The Fund has recommended that the European financial stability facility (EFSF) have increased in size and allowed to buy debt on the secondary market, as a means to mitigate the threat of contagion of the peripheral States of the euro area.


He also said the indispensable to the adoption of the much stronger economic governance of the euro area. "We need more not less Europe," said Mr. Everaert.


Markets she said Tuesday, and the fears of mounting that politicians cannot resolve the sliding equities sent eurozone debt crisis Monday.
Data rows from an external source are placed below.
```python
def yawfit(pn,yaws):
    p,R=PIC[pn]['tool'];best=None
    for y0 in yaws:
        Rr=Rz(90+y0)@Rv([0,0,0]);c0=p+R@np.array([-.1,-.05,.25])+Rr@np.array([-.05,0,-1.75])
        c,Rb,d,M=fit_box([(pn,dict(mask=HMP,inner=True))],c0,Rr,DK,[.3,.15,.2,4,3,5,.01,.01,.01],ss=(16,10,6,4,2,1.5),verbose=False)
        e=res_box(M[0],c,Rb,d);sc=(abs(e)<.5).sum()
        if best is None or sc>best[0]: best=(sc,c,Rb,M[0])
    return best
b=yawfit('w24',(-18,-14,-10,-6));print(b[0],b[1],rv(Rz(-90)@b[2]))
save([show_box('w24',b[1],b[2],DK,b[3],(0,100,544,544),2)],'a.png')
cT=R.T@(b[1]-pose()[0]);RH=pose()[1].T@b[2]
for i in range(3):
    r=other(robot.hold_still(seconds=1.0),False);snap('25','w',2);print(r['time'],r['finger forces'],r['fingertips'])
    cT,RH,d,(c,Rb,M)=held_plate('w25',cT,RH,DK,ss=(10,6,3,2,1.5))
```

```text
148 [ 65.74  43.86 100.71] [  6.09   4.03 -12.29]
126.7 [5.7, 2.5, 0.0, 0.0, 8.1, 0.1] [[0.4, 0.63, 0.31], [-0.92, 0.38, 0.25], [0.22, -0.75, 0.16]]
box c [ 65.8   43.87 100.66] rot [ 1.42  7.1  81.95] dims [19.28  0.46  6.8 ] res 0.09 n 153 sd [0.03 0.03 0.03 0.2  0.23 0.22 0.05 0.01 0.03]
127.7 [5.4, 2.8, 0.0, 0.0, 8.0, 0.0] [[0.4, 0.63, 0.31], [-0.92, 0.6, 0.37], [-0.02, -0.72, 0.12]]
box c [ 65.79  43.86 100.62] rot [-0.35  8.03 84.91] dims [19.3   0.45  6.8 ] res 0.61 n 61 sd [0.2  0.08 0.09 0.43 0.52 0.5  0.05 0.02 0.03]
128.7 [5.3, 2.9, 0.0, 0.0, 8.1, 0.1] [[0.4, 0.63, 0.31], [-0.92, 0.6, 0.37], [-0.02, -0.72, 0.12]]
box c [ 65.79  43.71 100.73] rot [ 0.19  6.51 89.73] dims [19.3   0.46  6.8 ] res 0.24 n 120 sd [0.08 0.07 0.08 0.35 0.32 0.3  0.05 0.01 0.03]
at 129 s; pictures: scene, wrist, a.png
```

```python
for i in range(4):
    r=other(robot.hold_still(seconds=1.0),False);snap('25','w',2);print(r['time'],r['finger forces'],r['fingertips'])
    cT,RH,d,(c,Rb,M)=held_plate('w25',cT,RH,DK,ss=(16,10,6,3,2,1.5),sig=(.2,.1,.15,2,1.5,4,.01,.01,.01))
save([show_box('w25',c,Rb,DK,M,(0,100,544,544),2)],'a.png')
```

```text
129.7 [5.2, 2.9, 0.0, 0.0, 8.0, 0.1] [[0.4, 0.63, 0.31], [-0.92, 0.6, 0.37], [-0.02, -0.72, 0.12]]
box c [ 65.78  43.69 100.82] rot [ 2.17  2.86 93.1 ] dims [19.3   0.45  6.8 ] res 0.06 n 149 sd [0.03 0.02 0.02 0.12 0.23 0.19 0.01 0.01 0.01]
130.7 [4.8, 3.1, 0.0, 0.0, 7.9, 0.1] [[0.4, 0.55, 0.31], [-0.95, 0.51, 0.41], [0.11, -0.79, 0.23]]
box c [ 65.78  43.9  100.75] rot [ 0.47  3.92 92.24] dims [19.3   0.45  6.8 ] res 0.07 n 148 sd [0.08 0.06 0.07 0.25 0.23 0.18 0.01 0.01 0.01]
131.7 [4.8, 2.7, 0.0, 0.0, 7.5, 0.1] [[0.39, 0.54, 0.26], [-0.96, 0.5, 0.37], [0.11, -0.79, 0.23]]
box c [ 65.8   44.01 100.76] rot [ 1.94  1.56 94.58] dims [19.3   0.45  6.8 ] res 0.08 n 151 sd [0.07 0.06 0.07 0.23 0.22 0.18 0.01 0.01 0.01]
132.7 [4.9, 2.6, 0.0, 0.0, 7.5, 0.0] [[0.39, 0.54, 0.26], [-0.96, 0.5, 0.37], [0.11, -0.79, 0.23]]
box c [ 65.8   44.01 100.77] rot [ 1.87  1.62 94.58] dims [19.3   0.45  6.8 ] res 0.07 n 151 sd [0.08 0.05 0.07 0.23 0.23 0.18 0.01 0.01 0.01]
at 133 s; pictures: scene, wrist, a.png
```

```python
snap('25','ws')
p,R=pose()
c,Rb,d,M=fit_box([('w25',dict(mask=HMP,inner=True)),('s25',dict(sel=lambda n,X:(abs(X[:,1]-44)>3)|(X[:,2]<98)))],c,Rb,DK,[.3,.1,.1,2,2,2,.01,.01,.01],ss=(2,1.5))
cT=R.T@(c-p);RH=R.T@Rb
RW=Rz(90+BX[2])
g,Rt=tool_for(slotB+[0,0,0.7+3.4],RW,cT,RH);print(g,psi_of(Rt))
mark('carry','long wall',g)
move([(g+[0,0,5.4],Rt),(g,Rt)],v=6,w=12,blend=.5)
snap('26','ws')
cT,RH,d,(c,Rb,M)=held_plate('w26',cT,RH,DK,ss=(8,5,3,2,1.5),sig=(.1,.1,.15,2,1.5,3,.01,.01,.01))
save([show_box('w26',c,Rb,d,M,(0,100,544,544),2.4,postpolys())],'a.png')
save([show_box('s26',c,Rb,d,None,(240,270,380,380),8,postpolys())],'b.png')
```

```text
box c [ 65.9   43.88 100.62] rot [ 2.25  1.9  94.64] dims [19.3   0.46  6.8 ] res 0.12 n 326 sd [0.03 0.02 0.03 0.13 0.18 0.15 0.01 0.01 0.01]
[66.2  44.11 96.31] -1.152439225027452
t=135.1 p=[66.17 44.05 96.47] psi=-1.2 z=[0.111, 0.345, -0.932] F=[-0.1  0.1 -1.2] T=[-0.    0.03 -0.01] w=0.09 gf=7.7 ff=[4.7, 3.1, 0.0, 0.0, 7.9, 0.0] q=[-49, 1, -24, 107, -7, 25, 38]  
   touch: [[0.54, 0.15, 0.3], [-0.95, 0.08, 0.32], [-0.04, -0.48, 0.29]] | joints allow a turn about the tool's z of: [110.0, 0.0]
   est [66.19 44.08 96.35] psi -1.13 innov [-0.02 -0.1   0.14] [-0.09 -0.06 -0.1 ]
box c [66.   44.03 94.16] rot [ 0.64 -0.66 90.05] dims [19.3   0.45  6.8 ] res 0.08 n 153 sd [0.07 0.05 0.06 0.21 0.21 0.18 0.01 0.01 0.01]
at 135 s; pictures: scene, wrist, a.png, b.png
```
The FTSE 100 gained 0. 65pc, the Germany DAX 1. 1pc, France CAC 1. 2pc, the Spain Ibex 1pc and Italy MIB 1. 9pc.


However, traders said the rebound was lowest in the belief that the liquidation were exaggerated and the fear is that jitters on a dangerous rift in Europe, top of the criticism of the euro Thursday the advance on the Greece can trigger falls further.


The Summit should attempt to complete a second round of aid for the Greece, a value of €110bn, but nations are divided on how to structure it and comments of Angela Merkel, German Chancellor Tuesday that the Summit will not be the last step in the resolution of the debt of the Greece crisis did not help sentiment.


The the euro fell against the dollar, after she said in a joint press conference with the President of Russian Dmitry Medvedev: "additional steps will be necessary and not simply a spectacular event that fixes everything." Which takes political responsibility seriously knows that such a dramatic step will not happen. »


To solve the problems of the Greece once and for all, the euro area need to consider options to reduce its debt and increase its competitiveness, said.


"Europe is unthinkable without the euro, and therefore it is worth of effort responsible for really solve the problems in the same root", she said.


Russian President says financial woes of the euro area is not a fault of the euro, but a result he used by countries to the uneven economy.


"The main euro today is a problem that a strong and respectable currency serves the countries with very different levels of the economy, said Medvedev." "It never happened in the history of humanity."